高1の夏。当時住んでいたアパートにはお風呂がなかったため、母親に銭湯に行くお金をくれるように頼むと、母親は妹と2人でいやらしく笑いながら、「男と寝てるんだろ?」「だから毎日お風呂に入りたいって言うんだ」と言った。

「16〜17歳の娘が真夏に毎日入浴したいのは当然のことですよね? それでなぜ、『男と寝てるんだろ?』という発想になるのか、私にはさっぱりわかりませんでした」

高校在学中は、母親に加え、妹からも、毎日のように、「死ね」「何をさせてもダメだ」「家を出て行け」などと言われ続けた。

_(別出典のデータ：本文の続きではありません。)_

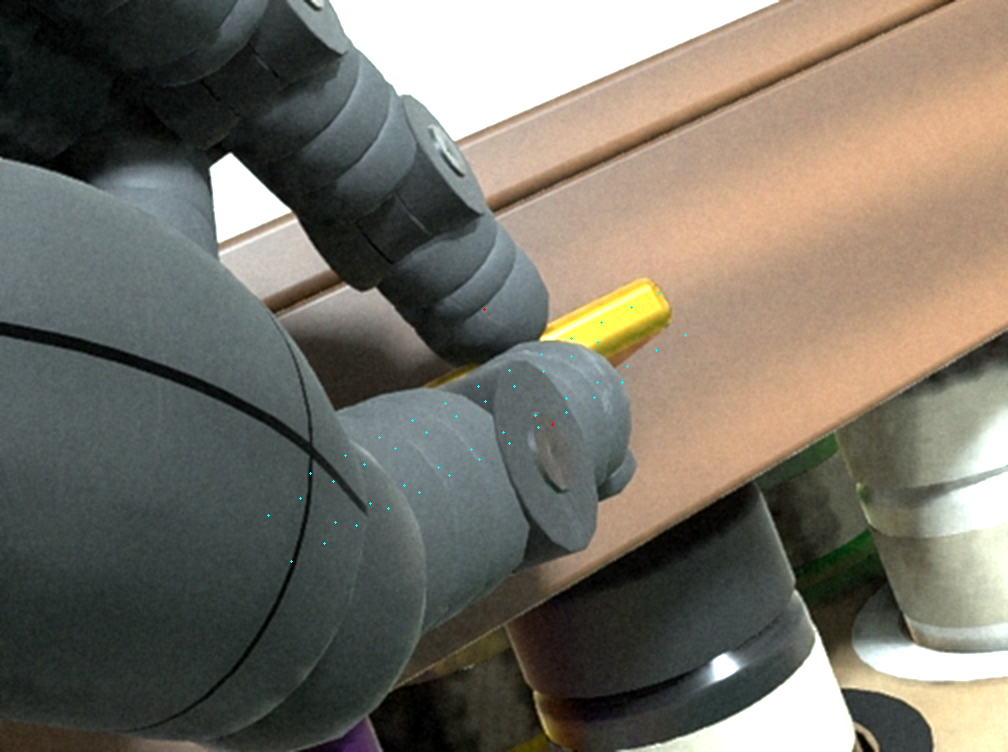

「私の実父は、国立病院の事務長としか聞いていませんが、当時彼の息子は医大に行っていたそうなので、捨てられた立場の母は、実父を見返したかったんだと思います。見返す道具として私が使えなかったから、母は私を“役立たず”と思っていたのかもしれません」

妹とはよくケンカになった。「不倫相手の娘!」と言われると、幕内さんも負けじと、「犯罪者の娘!」と言い返していた。

「妹が私に嫌がらせをするのは、自分が犯罪者の娘で、私は違うっていうのがストレスだったからじゃないでしょうか。聞いたことがないので想像でしかありませんが……」

幕内さんは家庭内のことを、誰にも相談したことがなかった。そもそも、「相談するという発想がなかった」という。

やがて高校を卒業すると、幕内さんは短大に入学。この頃、母親と妹からの「出ていけ」「まだ家にいるのか?」攻撃が一層激しくなる。

それならばと幕内さんは、短大を辞め、週7日、いくつかのアルバイトを掛け持ちする生活を始めた。やがて音楽が好きだったこともあり、アルバイト先で知り合ったバンドをしている男性と意気投合。19歳の秋のある晩、東京行きの夜行バスに飛び乗り、上京すると、その男性のアパートに転がり込んだ。